On July 2, CMS posted for public inspection at the Federal Register a proposed rule for the calendar 2011 outpatient prospective payment system (OPPS) that pays hospital outpatient departments (HOPDs) and the ambulatory surgical center (ASC) payment system, tacking on other key issues such as graduate medical education costs. (The hefty title of the proposed rule is: "Medicare Program; Proposed Changes to the Hospital Outpatient Prospective Payment System and CY 2011 Payment Rates; Proposed Changes to the Ambulatory Surgical Center Payment System and CY 2011 Payment Rates; Proposed Changes to Payments to Hospitals for Certain Inpatient Hospital Services and for Graduate Medical Education Costs; and Proposed Changes to Physician Self-Referral Rules and Related Changes to Provider Agreement Regulations.")

The proposed rule includes several changes mandated by the Patient Protection and Affordable Care Act (PPACA). First, the PPACA waives beneficiary cost-sharing for most Medicare-covered preventive services, including the Initial Preventive Physical Examination. The waiver will apply to the 20 percent coinsurance for the physician's service, as well as any cost-sharing relating to the separate facility payment when the service is provided in an HOPD or an ASC. 

In addition, the PPACA will reduce the HOPD fee schedule increase factor by 0.25 percentage points. However, certain groups of hospitals will actually see payment increases, CMS noted. For example, some cancer hospitals that incur higher costs with respect to ambulatory payment groups than other hospitals under the OPPS will get higher payments. (Medicare is proposing an adjustment to OPPS payments for those cancer hospitals with some reductions to other hospitals for budget neutrality.)

CMS also wants to do the following:

  • Modify the supervision requirements for outpatient therapeutic services to require direct supervision of the initiation of a service followed by general supervision for a limited set of non-surgical extended duration services, including observation services.
  • Pay for the costs of separately payable drugs and biologicals without pass-through status furnished in HOPDs at 106 percent of the manufacturers' average sales prices.
  • Expand the set of measures that must be reported by HOPDs to qualify for the full payment update in the succeeding year.The proposed rule includes proposals for additions to the reporting set in calendar 2011, 2012 and 2013.

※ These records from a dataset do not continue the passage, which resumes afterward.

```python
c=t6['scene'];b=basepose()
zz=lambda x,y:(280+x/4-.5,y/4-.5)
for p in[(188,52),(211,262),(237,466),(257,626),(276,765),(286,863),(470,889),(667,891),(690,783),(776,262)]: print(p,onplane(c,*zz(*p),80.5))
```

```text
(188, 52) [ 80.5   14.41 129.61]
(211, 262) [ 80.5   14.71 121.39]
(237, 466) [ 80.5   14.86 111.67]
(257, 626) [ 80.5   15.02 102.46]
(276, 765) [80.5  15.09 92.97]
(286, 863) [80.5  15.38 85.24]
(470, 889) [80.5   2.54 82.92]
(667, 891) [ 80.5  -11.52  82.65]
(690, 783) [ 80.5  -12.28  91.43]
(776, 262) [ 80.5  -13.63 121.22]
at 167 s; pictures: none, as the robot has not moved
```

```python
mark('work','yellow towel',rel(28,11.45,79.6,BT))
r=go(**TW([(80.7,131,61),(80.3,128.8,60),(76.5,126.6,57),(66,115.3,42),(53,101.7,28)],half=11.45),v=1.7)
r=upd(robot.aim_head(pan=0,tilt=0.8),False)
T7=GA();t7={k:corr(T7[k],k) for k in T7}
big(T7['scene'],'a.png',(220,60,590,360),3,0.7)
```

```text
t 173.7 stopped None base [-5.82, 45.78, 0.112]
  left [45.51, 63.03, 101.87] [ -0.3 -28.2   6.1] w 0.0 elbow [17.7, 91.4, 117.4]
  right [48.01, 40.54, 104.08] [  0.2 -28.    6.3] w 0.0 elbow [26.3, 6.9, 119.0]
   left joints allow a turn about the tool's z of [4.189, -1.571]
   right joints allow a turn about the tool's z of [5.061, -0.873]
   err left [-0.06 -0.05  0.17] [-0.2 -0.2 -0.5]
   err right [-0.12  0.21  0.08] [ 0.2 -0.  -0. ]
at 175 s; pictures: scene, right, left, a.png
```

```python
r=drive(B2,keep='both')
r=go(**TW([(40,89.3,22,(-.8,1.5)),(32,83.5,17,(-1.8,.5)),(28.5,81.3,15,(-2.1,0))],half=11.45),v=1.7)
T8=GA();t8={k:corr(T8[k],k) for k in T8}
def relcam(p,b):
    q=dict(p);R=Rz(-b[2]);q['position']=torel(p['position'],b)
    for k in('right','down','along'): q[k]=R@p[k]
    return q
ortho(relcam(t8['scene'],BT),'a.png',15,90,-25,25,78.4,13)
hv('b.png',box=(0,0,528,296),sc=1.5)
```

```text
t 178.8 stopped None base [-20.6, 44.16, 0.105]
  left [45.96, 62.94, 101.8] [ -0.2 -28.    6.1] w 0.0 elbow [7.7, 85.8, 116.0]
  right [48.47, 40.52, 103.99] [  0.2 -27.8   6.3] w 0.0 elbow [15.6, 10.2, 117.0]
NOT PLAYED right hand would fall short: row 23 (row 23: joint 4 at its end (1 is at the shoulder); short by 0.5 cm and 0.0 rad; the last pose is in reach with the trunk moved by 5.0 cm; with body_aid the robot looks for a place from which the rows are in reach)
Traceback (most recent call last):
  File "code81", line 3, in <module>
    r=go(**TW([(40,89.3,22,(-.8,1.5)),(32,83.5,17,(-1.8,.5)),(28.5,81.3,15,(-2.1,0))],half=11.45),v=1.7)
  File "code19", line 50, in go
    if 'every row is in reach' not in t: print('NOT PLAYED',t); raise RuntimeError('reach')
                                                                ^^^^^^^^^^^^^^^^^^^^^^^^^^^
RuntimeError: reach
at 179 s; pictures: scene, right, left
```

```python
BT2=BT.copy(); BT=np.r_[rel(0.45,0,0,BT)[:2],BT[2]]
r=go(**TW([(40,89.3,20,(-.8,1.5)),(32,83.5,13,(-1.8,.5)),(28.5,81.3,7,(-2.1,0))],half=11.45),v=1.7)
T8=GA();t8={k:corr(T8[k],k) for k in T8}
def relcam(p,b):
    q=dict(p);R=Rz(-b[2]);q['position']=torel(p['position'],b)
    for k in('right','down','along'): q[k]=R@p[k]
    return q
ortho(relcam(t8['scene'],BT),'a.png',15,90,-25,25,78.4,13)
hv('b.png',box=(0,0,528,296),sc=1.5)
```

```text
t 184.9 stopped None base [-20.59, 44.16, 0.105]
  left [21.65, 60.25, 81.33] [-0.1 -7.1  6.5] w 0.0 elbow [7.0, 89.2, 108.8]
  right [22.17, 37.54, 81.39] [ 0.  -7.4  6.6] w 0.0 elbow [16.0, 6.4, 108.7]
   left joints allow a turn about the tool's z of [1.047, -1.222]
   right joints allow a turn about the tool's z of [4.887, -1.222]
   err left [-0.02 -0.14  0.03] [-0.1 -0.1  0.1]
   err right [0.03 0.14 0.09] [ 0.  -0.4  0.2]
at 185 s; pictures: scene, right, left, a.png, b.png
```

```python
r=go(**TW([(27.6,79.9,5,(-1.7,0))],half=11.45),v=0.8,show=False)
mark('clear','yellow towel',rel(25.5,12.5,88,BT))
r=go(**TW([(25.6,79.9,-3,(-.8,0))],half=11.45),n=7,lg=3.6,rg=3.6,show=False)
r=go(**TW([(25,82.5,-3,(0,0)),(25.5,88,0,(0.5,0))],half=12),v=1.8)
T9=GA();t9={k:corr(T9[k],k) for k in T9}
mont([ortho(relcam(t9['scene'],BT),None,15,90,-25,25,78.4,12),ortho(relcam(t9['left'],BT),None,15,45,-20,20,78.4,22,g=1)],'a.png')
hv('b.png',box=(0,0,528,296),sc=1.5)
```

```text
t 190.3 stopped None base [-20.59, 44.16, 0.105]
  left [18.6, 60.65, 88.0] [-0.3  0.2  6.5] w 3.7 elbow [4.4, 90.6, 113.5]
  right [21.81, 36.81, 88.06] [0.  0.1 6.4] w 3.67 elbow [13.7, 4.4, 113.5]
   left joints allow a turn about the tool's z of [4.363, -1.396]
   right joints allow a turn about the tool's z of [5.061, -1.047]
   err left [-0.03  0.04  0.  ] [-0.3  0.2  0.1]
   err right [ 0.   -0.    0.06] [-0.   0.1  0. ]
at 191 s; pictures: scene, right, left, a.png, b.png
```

CMS will accept public comments through Aug. 31 and publish a final rule by Nov. 1. 

Meanwhile, the OIG has used its auditing superpowers to target inappropriate HOPD payments. In "Payments for Outpatient Infusion Therapy, Lithotripsy, and Blood Administration Services Provided at Providence Hospital, Washington, DC" (A-03-10-10004), the OIG reviewed payments totaling $140,143 that Providence received for 1,519 outpatient infusion therapy, lithotripsy, and blood administration services billed on 1,448 claims from Jan. 1, 2003, through Dec. 31, 2007.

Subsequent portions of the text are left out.